Jazz é uma empresa de cibersegurança nativa em AI que está reimaginando a Prevenção de Perda de Dados, movendo-se além dos sistemas baseados em regras legadas e introduzindo uma plataforma consciente de contexto que entende como os dados fluem através das organizações, analisando o comportamento do usuário, sistemas e fluxos de trabalho para identificar riscos reais em vez de gerar alertas excessivos; ao usar a IA para investigar incidentes na sua fonte e fornecer insights ações, a plataforma permite que equipes de segurança enxutas gerenciem ambientes complexos e previnam a exposição de dados sensíveis em aplicativos de nuvem, pontos de extremidade e sistemas internos, posicionando a Jazz como parte de uma nova geração de empresas que reconstrói a segurança empresarial para a era da IA.

Você liderou o produto em empresas como a Laminar, passando por sua aquisição, e ocupou funções de liderança na Axonius e Grubhub, além de fundar várias startups.

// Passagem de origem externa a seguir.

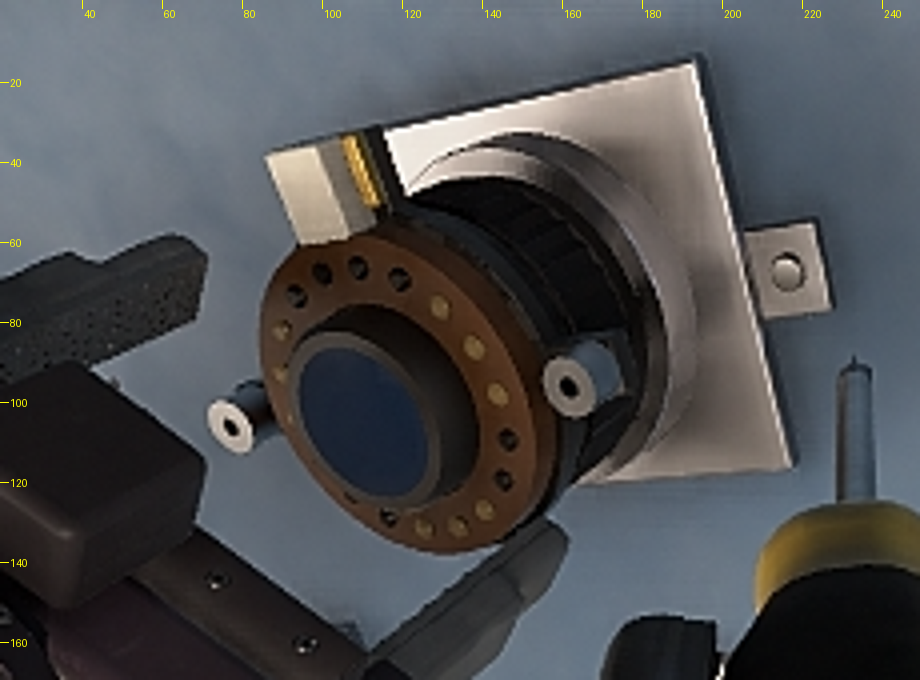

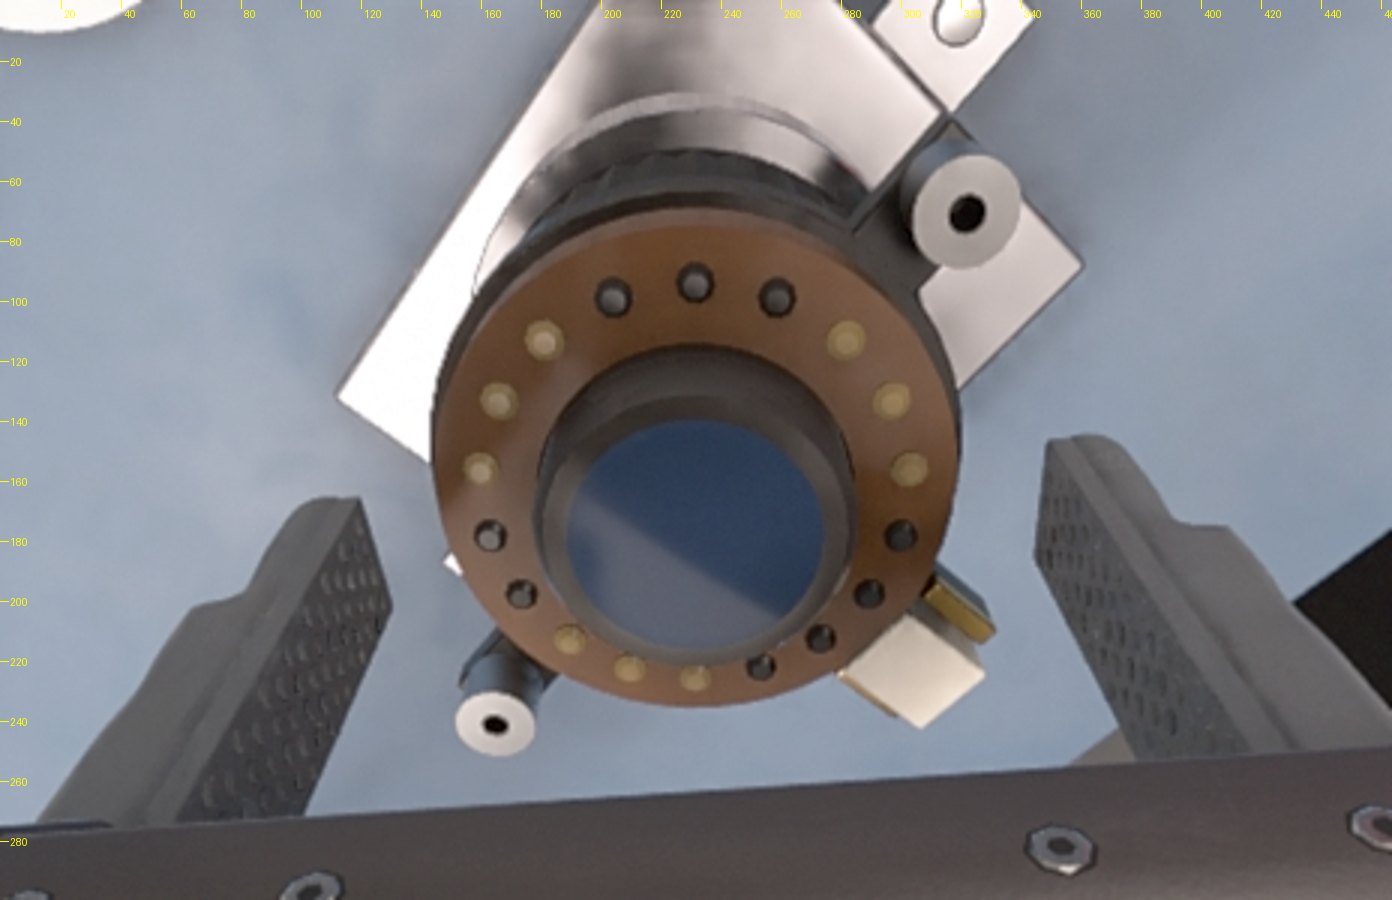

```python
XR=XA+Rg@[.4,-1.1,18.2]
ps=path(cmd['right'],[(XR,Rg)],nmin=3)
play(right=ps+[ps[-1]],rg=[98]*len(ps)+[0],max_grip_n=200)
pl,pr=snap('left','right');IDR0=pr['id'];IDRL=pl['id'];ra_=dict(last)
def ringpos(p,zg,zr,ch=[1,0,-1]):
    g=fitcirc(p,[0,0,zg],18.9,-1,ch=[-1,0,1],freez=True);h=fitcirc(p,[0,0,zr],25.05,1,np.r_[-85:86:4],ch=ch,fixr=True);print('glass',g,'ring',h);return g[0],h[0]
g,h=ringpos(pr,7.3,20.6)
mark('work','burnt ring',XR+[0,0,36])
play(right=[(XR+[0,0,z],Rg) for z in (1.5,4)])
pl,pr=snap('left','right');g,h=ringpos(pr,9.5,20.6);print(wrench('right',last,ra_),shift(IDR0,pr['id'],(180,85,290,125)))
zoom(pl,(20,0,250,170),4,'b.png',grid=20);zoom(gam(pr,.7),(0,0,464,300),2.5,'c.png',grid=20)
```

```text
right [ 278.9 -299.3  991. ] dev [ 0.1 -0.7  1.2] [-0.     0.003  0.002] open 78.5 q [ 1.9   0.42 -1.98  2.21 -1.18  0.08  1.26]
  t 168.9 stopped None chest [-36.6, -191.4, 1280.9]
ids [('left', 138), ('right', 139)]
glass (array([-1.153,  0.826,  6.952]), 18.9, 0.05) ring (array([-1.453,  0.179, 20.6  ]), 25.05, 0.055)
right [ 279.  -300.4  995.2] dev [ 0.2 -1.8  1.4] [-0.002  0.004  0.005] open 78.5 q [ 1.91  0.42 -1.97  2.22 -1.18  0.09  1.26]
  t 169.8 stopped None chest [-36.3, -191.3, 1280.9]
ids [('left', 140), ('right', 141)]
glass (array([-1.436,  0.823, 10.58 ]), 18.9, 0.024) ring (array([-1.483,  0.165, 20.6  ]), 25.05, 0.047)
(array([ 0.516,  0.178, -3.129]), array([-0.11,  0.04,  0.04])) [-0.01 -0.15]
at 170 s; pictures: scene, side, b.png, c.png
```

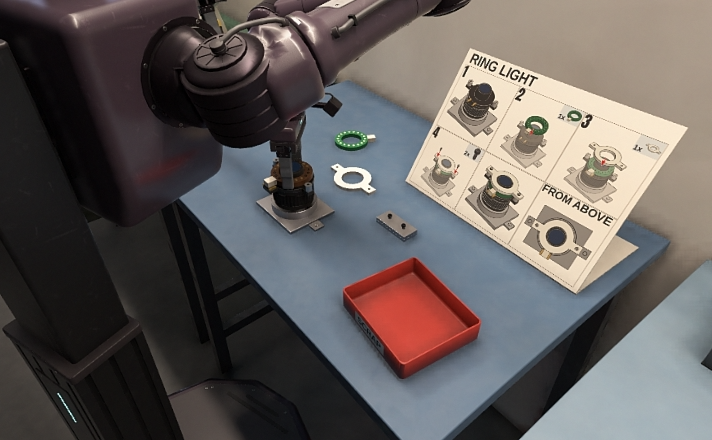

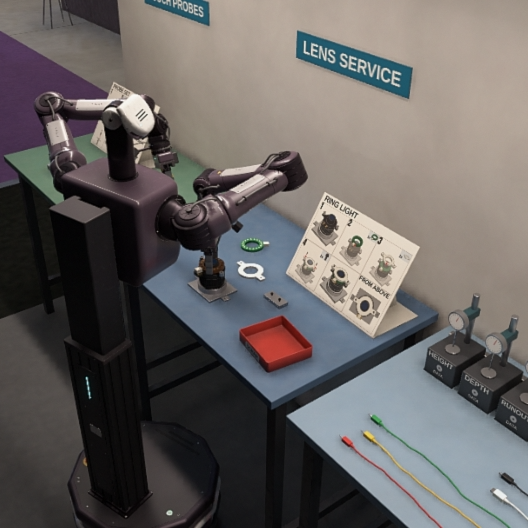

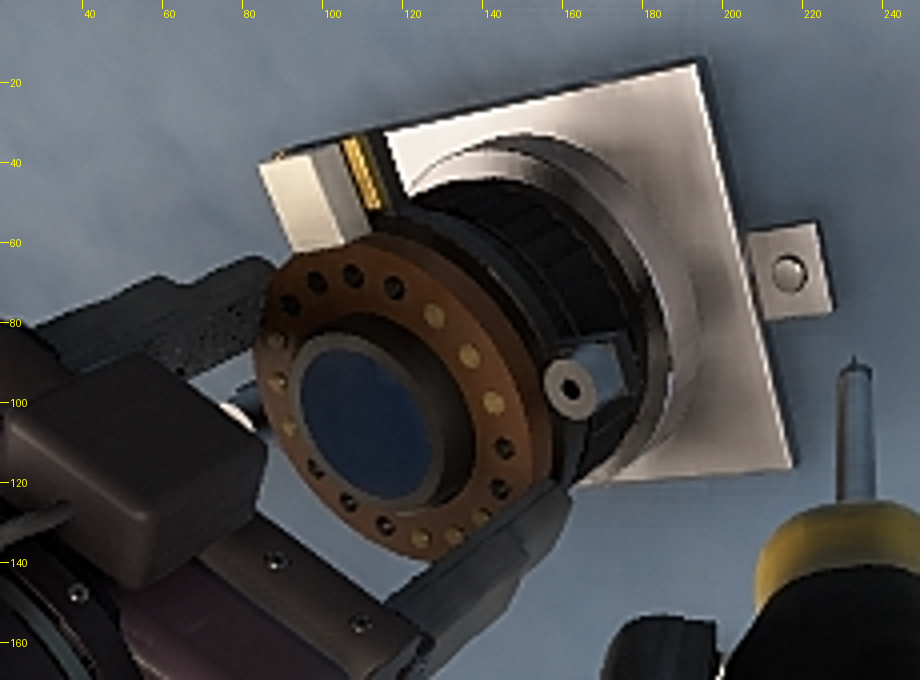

Qual foi o gap específico ou a percepção que você teve a partir dessas experiências que o levou a criar a Jazz, e por que agora é o momento certo para reinventar a Prevenção de Perda de Dados (DLP)?

Eu passei a última década construindo produtos de segurança e sentado do outro lado da mesa com CSOs. Três funções de VP de Produto, duas saídas – incluindo a Laminar, que vendemos para a Rubrik. E se há uma coisa que aprendi em tudo isso, é que absolutamente ninguém ama seu DLP.

Na Laminar, construímos o primeiro round da categoria de DSPM – gerenciamento de postura de segurança de dados. Grande problema, mas passamos três anos educando o mercado antes que as entradas começaram. Eu saí pensando: da próxima vez, quero um problema antigo. Um problema que todos os conselhos de administração já conhecem, todos os CSOs já têm orçamento para, e ninguém realmente resolveu.

A DLP é esse problema. Tem vinte anos. Toda organização de segurança conhece o risco. E as soluções no mercado são universalmente odiadas – não porque os fornecedores sejam incompetentes, mas porque o próprio framework está errado. Sempre pedimos que as máquinas correspondessem a padrões e que os humanos fornecessem contexto. Esse modelo sempre estava destinado a falhar.

O timing era óbvio. A IA nos deu a capacidade de fazer algo que era literalmente impossível antes – construir um sistema que entenda os dados do jeito que um analista sênior faria, mas de forma autônoma e em escala. Quando vimos isso, os quatro co-fundadores – todos ex-alunos da Unidade 81 – sabíamos que era o momento de voltar aos princípios básicos e reconstruir a DLP do zero. E desta vez, fazer com que funcione, e facilmente.

Sistemas de DLP tradicionais têm sido criticados por gerar alertas excessivos. O que fundamentalmente quebra nos sistemas de DLP baseados em regras, e por que a indústria tem lutado para resolver esse problema?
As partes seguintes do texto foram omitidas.